La dureza de la educación de los suburbios
'Los profesores de Saint-Denis', de Mehdi Idir y Grand Corps Malade, afronta el día a día de un colegio francés que se enfrenta a la pobreza y la delincuencia
El Periodico, , 16-04-2020El cine francés siempre ha mostrado un especial interés a la hora de abordar el tema de la educación en sus películas. Casi todos los años aparece alguna obra que intenta reflejar el estado de la situación en las aulas, los retos a los que se tienen que enfrentar los profesores y los problemas de integración, de racismo o de intolerancia que sufren los alumnos. Son muchos los ejemplos de esta tradición que nos retrotrae a Jean Vigo y su ‘Cero en conducta’ (1933) y que abarca títulos tan importantes como ‘Hoy comienza todo’, de Bertrand Tavernier, o ‘La clase’, de Laurent Cantet, Palma de Oro del Festival de Cannes.
Ahora, el tándem formado por Mehdi Idir y Grand Corps Malade se encarga de sumergir al espectador en un instituto de los suburbios parisinos en ‘Los profesores de Saint – Denis’ para contar a través de los adolescentes y los adultos, cómo es el día a día de un centro que se enfrenta a innumerables problemas que van más allá del espectro educativo, como la pobreza, la delincuencia o la falta de referentes.

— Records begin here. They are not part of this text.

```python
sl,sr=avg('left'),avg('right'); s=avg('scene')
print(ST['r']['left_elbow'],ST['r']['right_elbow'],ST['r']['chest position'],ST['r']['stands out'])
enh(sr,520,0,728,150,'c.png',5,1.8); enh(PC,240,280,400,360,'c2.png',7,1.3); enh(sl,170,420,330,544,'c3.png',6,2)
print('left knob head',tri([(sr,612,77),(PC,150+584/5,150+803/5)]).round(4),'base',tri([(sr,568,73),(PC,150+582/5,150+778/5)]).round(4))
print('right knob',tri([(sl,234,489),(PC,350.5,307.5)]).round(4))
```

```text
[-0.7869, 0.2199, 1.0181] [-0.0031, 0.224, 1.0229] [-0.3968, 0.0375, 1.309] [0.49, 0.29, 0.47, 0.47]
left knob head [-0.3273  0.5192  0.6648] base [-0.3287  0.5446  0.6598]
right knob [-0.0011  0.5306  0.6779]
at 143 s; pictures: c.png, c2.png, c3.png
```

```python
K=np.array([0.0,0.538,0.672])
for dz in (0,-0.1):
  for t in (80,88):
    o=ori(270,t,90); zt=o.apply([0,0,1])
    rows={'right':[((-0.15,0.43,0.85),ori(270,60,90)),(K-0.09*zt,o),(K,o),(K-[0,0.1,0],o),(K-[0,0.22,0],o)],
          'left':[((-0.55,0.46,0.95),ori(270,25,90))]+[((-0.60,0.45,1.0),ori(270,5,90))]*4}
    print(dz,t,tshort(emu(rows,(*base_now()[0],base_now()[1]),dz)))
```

“Queríamos intentar abordar problemas que formaran parte de la vida de estos chicos, pero sin subrayar o meter el dedo en la llaga”, cuenta Grand Corps Malade a EL PERIÓDICO. “En estas zonas hay muchos problemas que afectan irremediablemente al futuro de estos estudiantes y la educación puede ser un arma para abrir nuevos horizontes”.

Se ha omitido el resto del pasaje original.